The UK hosts the UN Climate change conference this November in Glasgow. The decarbonisation of transport is key if the UK wishes to achieve the net carbon target date of 2050. The roadmap in regard to transportation has two key dates of 2030 and 2035. New petrol and diesel vehicles cannot be sold after 2030 and after 2035 all new vehicles must be net zero. Hence one of the key points for discussion and scrutiny in November will be the Government’s plan for the decarbonisation of transport. Published in July following months of delays, the Transport Decarbonisation Plan outlines the Government’s approach, in terms of timings and technologies, to decarbonising the UK’s highest-emitting sector. It covers all domestic forms of transport including road, rail, shipping and flights. 

The plan has been met with encouragement by many within the green economy, meaning those involved with the manufacture, sale and leasing of cars, light commercial and heavy goods vehicles.  Added to this is the new and emerging support network, such as charging networks and battery factories, known as Gigafactories such as BritishVolt. With COP26 on the horizon and the recent IPCC climate report detailing the effect of greenhouse cases on the world’s temperatures, this plan could not come soon enough in many peoples’ view. 

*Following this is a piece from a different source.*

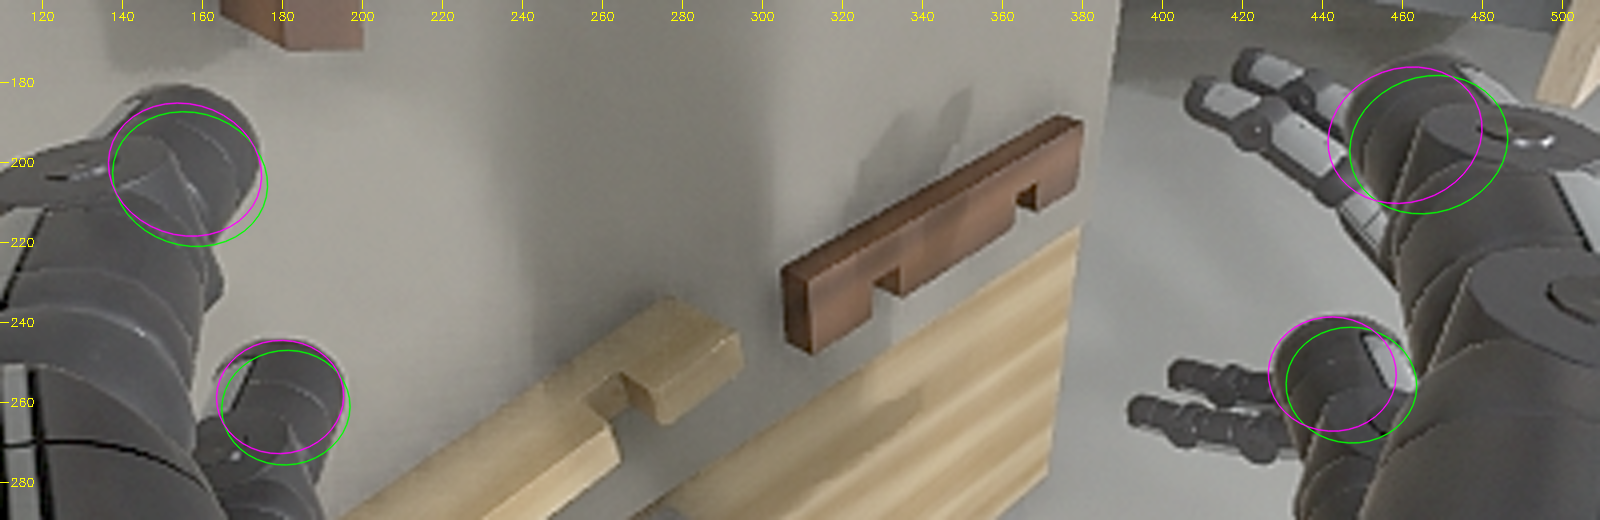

UK citizens are demanding that their cities towns and transportation systems create a cleaner, safer and indeed quieter environment to live in. Hence the plan seeks to deliver a rapid improvement in terms of the reduction of air and noise pollution. 

In essence the weighty plan fleshes out the high level ‘White Paper’ published in 2020.  Transport Secretary Grant Shapps has heralded the new Plan as “just the start”, and each mode of transportation can be expected to decarbonise in different way. 

What needs to happen?

Government has a vital role to play in setting the regulatory and governance frameworks needed to ensure the country meets its targets and obligations but it is up to the markets to innovate and drive technology to meet those. 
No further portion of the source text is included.